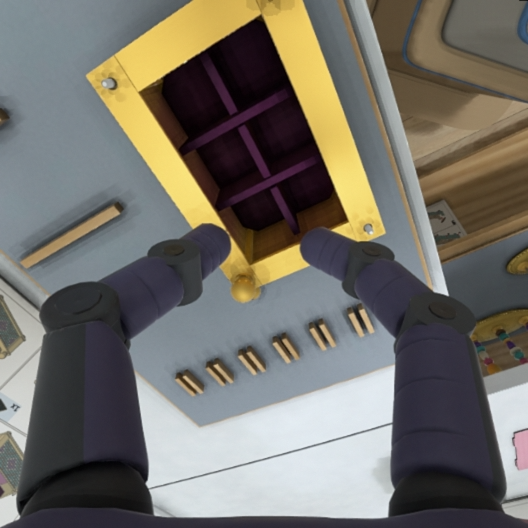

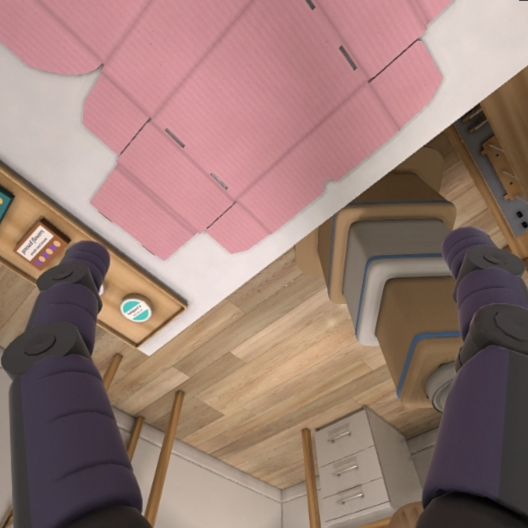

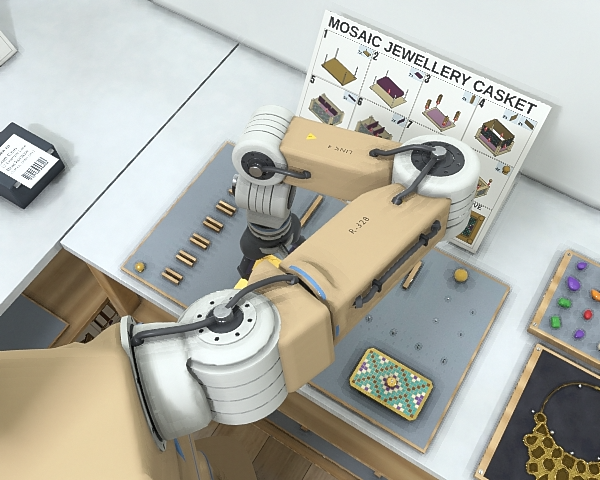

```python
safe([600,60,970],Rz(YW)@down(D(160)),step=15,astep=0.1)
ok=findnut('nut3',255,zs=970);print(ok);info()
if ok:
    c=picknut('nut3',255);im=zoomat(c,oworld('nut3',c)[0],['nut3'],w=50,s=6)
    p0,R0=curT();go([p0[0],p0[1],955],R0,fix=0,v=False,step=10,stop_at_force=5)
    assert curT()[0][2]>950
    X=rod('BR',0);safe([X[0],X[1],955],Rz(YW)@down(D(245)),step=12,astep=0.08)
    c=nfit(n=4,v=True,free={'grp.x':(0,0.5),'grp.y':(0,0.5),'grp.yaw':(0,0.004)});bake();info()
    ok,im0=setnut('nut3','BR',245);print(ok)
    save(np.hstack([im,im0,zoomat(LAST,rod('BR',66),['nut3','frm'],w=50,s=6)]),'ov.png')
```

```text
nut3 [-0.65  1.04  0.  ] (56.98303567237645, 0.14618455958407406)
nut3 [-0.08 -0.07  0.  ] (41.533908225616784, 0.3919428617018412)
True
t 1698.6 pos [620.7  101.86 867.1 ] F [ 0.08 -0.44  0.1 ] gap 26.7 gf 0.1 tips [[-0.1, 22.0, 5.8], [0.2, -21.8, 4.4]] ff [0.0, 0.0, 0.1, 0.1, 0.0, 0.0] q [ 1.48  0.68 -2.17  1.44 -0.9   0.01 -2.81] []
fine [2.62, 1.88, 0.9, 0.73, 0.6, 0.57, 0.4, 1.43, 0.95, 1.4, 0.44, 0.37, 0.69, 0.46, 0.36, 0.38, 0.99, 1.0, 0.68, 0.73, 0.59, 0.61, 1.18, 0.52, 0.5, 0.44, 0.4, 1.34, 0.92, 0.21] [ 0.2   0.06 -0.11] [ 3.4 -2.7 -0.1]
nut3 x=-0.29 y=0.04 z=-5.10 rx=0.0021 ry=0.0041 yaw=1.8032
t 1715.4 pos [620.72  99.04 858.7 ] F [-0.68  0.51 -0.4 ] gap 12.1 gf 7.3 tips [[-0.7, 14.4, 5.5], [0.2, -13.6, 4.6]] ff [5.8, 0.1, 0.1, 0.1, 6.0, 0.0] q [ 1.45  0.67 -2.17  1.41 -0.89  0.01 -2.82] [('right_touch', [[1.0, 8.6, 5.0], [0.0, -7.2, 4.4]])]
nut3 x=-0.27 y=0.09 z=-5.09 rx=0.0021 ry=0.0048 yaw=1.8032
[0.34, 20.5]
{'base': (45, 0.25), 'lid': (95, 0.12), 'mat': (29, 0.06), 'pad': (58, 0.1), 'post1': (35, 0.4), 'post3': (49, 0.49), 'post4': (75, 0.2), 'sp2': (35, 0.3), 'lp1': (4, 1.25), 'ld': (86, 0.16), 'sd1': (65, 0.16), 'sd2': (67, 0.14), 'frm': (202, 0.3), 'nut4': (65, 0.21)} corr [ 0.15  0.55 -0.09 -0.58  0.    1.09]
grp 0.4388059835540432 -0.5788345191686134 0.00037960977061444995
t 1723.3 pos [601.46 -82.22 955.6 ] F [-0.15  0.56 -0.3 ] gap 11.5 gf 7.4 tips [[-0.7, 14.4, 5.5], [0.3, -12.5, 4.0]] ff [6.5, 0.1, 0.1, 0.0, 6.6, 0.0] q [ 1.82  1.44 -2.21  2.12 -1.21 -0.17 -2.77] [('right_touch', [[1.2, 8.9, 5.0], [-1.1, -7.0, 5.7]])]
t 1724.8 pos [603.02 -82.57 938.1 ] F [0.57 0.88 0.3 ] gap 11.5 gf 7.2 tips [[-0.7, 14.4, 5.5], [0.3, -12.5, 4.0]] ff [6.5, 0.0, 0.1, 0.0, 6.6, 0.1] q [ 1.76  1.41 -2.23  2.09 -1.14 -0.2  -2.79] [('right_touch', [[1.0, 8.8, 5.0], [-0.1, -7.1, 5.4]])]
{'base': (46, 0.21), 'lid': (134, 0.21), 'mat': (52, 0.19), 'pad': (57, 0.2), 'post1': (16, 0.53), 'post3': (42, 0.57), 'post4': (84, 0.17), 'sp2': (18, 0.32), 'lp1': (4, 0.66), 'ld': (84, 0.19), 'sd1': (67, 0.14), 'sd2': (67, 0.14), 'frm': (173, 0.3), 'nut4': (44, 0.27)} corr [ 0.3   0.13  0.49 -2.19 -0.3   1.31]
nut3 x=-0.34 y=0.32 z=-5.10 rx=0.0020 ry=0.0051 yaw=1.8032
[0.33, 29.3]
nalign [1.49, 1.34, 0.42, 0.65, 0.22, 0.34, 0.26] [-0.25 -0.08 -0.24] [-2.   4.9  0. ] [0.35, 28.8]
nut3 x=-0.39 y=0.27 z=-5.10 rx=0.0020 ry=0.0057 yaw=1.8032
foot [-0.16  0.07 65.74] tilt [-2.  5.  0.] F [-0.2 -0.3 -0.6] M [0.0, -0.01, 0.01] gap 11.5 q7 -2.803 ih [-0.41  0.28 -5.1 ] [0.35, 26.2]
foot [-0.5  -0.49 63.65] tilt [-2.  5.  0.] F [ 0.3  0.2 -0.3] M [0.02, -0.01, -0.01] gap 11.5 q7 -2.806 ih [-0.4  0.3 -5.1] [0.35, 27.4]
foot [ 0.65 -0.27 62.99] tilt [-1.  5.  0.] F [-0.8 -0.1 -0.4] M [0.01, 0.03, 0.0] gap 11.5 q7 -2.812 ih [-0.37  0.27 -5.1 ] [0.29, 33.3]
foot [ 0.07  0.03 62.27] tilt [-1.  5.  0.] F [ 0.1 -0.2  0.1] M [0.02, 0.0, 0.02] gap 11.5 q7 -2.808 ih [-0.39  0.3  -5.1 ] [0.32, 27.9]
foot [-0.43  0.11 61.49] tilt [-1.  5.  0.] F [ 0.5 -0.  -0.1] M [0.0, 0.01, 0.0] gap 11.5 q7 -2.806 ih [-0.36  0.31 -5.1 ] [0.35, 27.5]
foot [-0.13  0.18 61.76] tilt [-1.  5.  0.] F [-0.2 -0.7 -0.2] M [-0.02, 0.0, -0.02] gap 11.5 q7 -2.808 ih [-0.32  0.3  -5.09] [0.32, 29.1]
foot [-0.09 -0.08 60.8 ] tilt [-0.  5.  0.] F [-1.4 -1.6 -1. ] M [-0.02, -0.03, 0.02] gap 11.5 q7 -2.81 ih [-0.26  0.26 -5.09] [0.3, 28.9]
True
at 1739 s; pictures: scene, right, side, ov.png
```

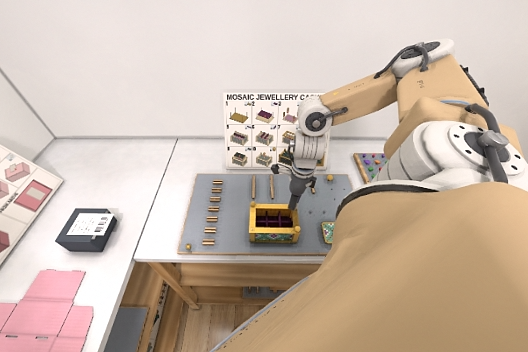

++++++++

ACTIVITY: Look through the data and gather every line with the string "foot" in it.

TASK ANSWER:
foot [-0.16  0.07 65.74] tilt [-2.  5.  0.] F [-0.2 -0.3 -0.6] M [0.0, -0.01, 0.01] gap 11.5 q7 -2.803 ih [-0.41  0.28 -5.1 ] [0.35, 26.2]
foot [-0.5  -0.49 63.65] tilt [-2.  5.  0.] F [ 0.3  0.2 -0.3] M [0.02, -0.01, -0.01] gap 11.5 q7 -2.806 ih [-0.4  0.3 -5.1] [0.35, 27.4]
foot [ 0.65 -0.27 62.99] tilt [-1.  5.  0.] F [-0.8 -0.1 -0.4] M [0.01, 0.03, 0.0] gap 11.5 q7 -2.812 ih [-0.37  0.27 -5.1 ] [0.29, 33.3]
foot [ 0.07  0.03 62.27] tilt [-1.  5.  0.] F [ 0.1 -0.2  0.1] M [0.02, 0.0, 0.02] gap 11.5 q7 -2.808 ih [-0.39  0.3  -5.1 ] [0.32, 27.9]
foot [-0.43  0.11 61.49] tilt [-1.  5.  0.] F [ 0.5 -0.  -0.1] M [0.0, 0.01, 0.0] gap 11.5 q7 -2.806 ih [-0.36  0.31 -5.1 ] [0.35, 27.5]
foot [-0.13  0.18 61.76] tilt [-1.  5.  0.] F [-0.2 -0.7 -0.2] M [-0.02, 0.0, -0.02] gap 11.5 q7 -2.808 ih [-0.32  0.3  -5.09] [0.32, 29.1]
foot [-0.09 -0.08 60.8 ] tilt [-0.  5.  0.] F [-1.4 -1.6 -1. ] M [-0.02, -0.03, 0.02] gap 11.5 q7 -2.81 ih [-0.26  0.26 -5.09] [0.3, 28.9]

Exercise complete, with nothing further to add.